We already have two blocking antibodies to one receptor (i.e. EGFR) that should help close down the PI3-K freeway. We also have access to an antibody that blocks a molecule known as c-met; another receptor that activates the PI3-K freeway. We plan to determine if the strategy of targeting both these receptors is sufficient to inhibit the PI3-K freeway and if the inhibition of this one freeway is adequate to robustly prevent the growth of multiple GBM models. We are currently developing antibodies capable of blocking molecules that responsible for activating the STAT3 freeway. We will then combine antibodies to both these freeways to determine what effect blocking two signalling freeways has on GBM growth and survival.

Recent work suggests that a molecule known as src forms a major road in GBM signalling. Because src is inside the cell it cannot be targeted with antibodies. However, there is a TKI (Dasatinib) that inhibits the function of src, currently being tested in a variety of cancer patients. We will use Dasatinib to determine if blocking a major road in combination with freeways leads to enhanced anti-tumor response.

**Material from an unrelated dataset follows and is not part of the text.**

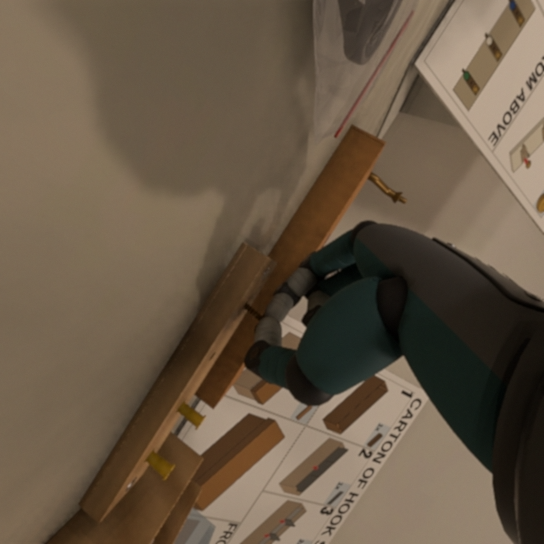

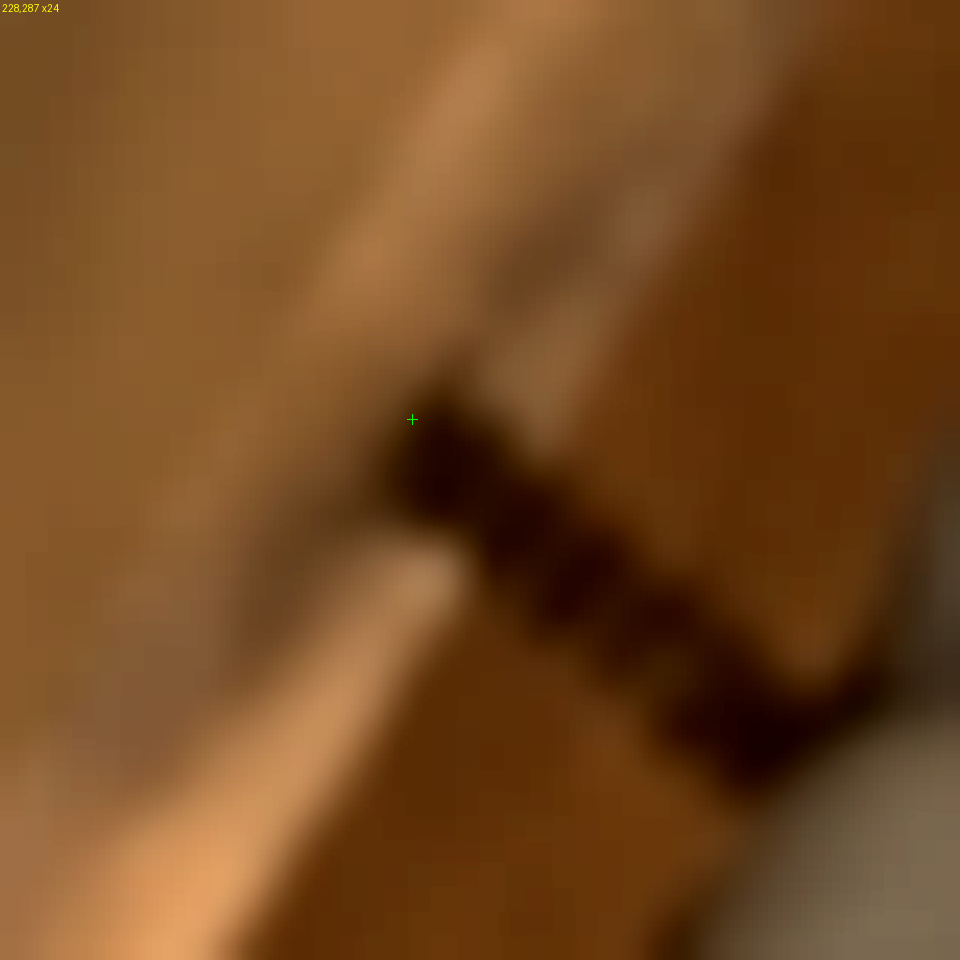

Targeted therapies are an important new class of evolving agents for the treatment of cancer including GBM. It is clear that a single target therapy will not be sufficient to cure GBM. The studies in this proposal are designed to understand how many targeted therapies are required to efficiently inhibit tumor growth, and more importantly, what type of combinations work the most efficiently. Long term it is hoped that these studies will lead to more effective treatment, and even cure, of GBM; an aggressive, almost universally fatal, form of cancer.